In the fall of 2020, I discovered the Handmaids. As I looked through their website, I had butterflies in my stomach. Oh how beautiful they were! Minnesota is cold, but surely it’s not that bad? I reached out and asked if I could attend the “Come & See” retreat a few weeks later. Come & See retreats are weekends where young women can get to know a community from the inside by entering into their rhythm of prayer and community life. As I settled in that weekend, my heart was filled with joy and peace. I knew that I wanted to return for an individual visit and continue discerning with them. 

Over the next six months, I visited and began the application process. The application was intense, including things like physical and psychological exams, gathering legal paperwork, and writing an autobiography. My discernment journey was personally enlightening as a whole, but the process of recording my entire life (in only eight pages!) was one of the most healing parts. 
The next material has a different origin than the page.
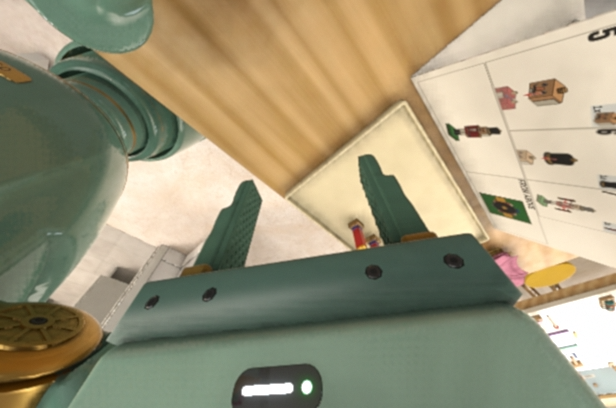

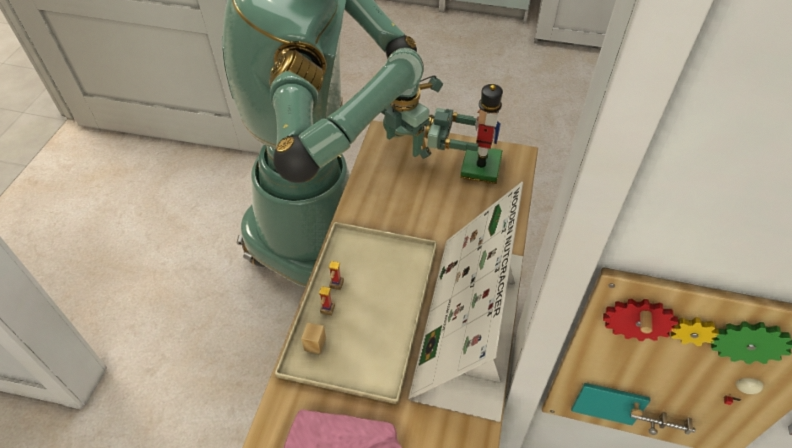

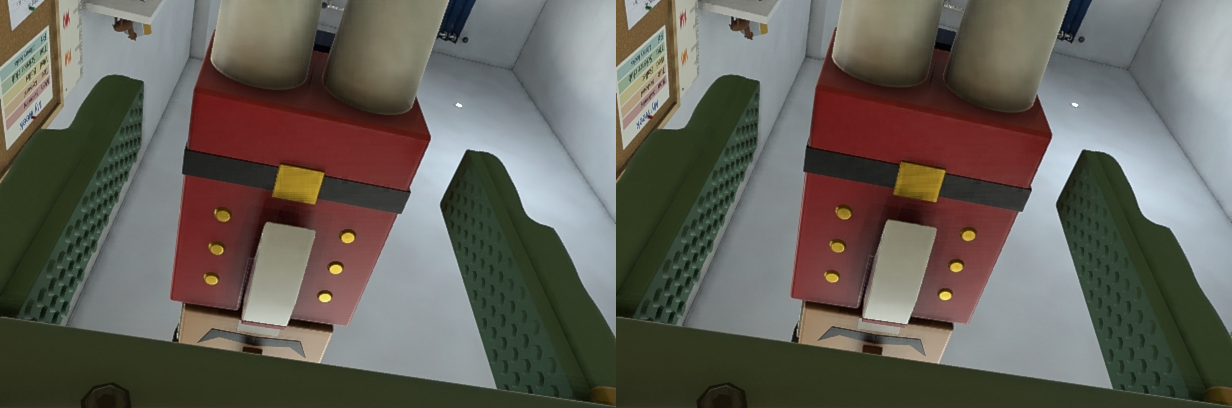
Now is the point of my story that took a totally unexpected turn: the Handmaids asked me to wait a year to join. I assumed that after my application was reviewed, I would get either a yes or no; a not yet wasn’t on my mind. The community’s vocation director, who I was in frequent contact with, gave me the news. “We really think that you have a vocation here. But we don’t think this is the right time.” Just as marriage takes a yes from both parties, so does religious life. It was a hard pill to swallow at the time, but it’s part of the beauty of the life: I’m not alone in discerning God’s will. My sisters are also praying and seeking Him. They had specific and logical reasons for asking me to wait, but really it was a nudge from the Holy Spirit. This extra year has been such a gift to me, my family and friends, and to the parish.
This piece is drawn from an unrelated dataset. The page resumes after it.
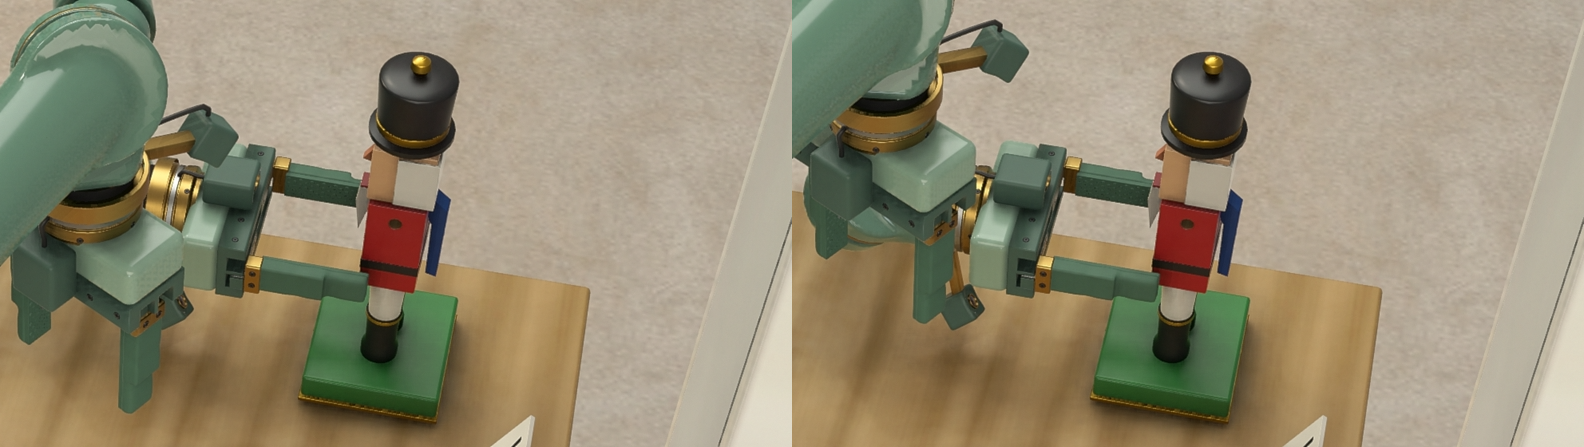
I spent a lot of time in prayer, but also in counseling and spiritual direction. The healing work that was started with writing my autobiography continued. I realized that I lived with so much fear, which was causing generalized anxiety in my daily life. Once these fears were addressed, I could embrace the gifts that the Lord had given me. I also learned to actually receive the Love that He is always pouring out for me. I can’t tell you how many times I remarked, “It’s like I’m a whole new person now!” Though I’ve always been and always will be just Kelli, I could finally accept that I am special. Not because I am any different or better than others, but because the Lord loves me. That’s all it takes. And that Love is what will guide the rest of my life, no matter where I am. 

So what comes next? I will spend this year as a postulate. The work postulate means “to ask.” Even though I’ve been accepted and it seems, through our human eyes, that this is the community and life that I’ve been called to, more discernment is needed. I’ll live, pray, and serve with the Sisters with no commitment. I have the freedom to leave at any time. They will continue discerning my call as well. Though this may seem strange to some, this is the process Holy Mother Church has discovered to be the best at testing the call for each individual.

In your charity, please keep me and the Handmaids in your prayers. I am joining with five other women. They will have different stories but all the same motivation: Love. Pray that we can imitate our Blessed Mother, the first Handmaid, and become who we are created to be. 

May the Lord bless you all! Stay close to the Holy Family of Jesus, Mary, and Joseph and they will guide you to the Eternal Kingdom.